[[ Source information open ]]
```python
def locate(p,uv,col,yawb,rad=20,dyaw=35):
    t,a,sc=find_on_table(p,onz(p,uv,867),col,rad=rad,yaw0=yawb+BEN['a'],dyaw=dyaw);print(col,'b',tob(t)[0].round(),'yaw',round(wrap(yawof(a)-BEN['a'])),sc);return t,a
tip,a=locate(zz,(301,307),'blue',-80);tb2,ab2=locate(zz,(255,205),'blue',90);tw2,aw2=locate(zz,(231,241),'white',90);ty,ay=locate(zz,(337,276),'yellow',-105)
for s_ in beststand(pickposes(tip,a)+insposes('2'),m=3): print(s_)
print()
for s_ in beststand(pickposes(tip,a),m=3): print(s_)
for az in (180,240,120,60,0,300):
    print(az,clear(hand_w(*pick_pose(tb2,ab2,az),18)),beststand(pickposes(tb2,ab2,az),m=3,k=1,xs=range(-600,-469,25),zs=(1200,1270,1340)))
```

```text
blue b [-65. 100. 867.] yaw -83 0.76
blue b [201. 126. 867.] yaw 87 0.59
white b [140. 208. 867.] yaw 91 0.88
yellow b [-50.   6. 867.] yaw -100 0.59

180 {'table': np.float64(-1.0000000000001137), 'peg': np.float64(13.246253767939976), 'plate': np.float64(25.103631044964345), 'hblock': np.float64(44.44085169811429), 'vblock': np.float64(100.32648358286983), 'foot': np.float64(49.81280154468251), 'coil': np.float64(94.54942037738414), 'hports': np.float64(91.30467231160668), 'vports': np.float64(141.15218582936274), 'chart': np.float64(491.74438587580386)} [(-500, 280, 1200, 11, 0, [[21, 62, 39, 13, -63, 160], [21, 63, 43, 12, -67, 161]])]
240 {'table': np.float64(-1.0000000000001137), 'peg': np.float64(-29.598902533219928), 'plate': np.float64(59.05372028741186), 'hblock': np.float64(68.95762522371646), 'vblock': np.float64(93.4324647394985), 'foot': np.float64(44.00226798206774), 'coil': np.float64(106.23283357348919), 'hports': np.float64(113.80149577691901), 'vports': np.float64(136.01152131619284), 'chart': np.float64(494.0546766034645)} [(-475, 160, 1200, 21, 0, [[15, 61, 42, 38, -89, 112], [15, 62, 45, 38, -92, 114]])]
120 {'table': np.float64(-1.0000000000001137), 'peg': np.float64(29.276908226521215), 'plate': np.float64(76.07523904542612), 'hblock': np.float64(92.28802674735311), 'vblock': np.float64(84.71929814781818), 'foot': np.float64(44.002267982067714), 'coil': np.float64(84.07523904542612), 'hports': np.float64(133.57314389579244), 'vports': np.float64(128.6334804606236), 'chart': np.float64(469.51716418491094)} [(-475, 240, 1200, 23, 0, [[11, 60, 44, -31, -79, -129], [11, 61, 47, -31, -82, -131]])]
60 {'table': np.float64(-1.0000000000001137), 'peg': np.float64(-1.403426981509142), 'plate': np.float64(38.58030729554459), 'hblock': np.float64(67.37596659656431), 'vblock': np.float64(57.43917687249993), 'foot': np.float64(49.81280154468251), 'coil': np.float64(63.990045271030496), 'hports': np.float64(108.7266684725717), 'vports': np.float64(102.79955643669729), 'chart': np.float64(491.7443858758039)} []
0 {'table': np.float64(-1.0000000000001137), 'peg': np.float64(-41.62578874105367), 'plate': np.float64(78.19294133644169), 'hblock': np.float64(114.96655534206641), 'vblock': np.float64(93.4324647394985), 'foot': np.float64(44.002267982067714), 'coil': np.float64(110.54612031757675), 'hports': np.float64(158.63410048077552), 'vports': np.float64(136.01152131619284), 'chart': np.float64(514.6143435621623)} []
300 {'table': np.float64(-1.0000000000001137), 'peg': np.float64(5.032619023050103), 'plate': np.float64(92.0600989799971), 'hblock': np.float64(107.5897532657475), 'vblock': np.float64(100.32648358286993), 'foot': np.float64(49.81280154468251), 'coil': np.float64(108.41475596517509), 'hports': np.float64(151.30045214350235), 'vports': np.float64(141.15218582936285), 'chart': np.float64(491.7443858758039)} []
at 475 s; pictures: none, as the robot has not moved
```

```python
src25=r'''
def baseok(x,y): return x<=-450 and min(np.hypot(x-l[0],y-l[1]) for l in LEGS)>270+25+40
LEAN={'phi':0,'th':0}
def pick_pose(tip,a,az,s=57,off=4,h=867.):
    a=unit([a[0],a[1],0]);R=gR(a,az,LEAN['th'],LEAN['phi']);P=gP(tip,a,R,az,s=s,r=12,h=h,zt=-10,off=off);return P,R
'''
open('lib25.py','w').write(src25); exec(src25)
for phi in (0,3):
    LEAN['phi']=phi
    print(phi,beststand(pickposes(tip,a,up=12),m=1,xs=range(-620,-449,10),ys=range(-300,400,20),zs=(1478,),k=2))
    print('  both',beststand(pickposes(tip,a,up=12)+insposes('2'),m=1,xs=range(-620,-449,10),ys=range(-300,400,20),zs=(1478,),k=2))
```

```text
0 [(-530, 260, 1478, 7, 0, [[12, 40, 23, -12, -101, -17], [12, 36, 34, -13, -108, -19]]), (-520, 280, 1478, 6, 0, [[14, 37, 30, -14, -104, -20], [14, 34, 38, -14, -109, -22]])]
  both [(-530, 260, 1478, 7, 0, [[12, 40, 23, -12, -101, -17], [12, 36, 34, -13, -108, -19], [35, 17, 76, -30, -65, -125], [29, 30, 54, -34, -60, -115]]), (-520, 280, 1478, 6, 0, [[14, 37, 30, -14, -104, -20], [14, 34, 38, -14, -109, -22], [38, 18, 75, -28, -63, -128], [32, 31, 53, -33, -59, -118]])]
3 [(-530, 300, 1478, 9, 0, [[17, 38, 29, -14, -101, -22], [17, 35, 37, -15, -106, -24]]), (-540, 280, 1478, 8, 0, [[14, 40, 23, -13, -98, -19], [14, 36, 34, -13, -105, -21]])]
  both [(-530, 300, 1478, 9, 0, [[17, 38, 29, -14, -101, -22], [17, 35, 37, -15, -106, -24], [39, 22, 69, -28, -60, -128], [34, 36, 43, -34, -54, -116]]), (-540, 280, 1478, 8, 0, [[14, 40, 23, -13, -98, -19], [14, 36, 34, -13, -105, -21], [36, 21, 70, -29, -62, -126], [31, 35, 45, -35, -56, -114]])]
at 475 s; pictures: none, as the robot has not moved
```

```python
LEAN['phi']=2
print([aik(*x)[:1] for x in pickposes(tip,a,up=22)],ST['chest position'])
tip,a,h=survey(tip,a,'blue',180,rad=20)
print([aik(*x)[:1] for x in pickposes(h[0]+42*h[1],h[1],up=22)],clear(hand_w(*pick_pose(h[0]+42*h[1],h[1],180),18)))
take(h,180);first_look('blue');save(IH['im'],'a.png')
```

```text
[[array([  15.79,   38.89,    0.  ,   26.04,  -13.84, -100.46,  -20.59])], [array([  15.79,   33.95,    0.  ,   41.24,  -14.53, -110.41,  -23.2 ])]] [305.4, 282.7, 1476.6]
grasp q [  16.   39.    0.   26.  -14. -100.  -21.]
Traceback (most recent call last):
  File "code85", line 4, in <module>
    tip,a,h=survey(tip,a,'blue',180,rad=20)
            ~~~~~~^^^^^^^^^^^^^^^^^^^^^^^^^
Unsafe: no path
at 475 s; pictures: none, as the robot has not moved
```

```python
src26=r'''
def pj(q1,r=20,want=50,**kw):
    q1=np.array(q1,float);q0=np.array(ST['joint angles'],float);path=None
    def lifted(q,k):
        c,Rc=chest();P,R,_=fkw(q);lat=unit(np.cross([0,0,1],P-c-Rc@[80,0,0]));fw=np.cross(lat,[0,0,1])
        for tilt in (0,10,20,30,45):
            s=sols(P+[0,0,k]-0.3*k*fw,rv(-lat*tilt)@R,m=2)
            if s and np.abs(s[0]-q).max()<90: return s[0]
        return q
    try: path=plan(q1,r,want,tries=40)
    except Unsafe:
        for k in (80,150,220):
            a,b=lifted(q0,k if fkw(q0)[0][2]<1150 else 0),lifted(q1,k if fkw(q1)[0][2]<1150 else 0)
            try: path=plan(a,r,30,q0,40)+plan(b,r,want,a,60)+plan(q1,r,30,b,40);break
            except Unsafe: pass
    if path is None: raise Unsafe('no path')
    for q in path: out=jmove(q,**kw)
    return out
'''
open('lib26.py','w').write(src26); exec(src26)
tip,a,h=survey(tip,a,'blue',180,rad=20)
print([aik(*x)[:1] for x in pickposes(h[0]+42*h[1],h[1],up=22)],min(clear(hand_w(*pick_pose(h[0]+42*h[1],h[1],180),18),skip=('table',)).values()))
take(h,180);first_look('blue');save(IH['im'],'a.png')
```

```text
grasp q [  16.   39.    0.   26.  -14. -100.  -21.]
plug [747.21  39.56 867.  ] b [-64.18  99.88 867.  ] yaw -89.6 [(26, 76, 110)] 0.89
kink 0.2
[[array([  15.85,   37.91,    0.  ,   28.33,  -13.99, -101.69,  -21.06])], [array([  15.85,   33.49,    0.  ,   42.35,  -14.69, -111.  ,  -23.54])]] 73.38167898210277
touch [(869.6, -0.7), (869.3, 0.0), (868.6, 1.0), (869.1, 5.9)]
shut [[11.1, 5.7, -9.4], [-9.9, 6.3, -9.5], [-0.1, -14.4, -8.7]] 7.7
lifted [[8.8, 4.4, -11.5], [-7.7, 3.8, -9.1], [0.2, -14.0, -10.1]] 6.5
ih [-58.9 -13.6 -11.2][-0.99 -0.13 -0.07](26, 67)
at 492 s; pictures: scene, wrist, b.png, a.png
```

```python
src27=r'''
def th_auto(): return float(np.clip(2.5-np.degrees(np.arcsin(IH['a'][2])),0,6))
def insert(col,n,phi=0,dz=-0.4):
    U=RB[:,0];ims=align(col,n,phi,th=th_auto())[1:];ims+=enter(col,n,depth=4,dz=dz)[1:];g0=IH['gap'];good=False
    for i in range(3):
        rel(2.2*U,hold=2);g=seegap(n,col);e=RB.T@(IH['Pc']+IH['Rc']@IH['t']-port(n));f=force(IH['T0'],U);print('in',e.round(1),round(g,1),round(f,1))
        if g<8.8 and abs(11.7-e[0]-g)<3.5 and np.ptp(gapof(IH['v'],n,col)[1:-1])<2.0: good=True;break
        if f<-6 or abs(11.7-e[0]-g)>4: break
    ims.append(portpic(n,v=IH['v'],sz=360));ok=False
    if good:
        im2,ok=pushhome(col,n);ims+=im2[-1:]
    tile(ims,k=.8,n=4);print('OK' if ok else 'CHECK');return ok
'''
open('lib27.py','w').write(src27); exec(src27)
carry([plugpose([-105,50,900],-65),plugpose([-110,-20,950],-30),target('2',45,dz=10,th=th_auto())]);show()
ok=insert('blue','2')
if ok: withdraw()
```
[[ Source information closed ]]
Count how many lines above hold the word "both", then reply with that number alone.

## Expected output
3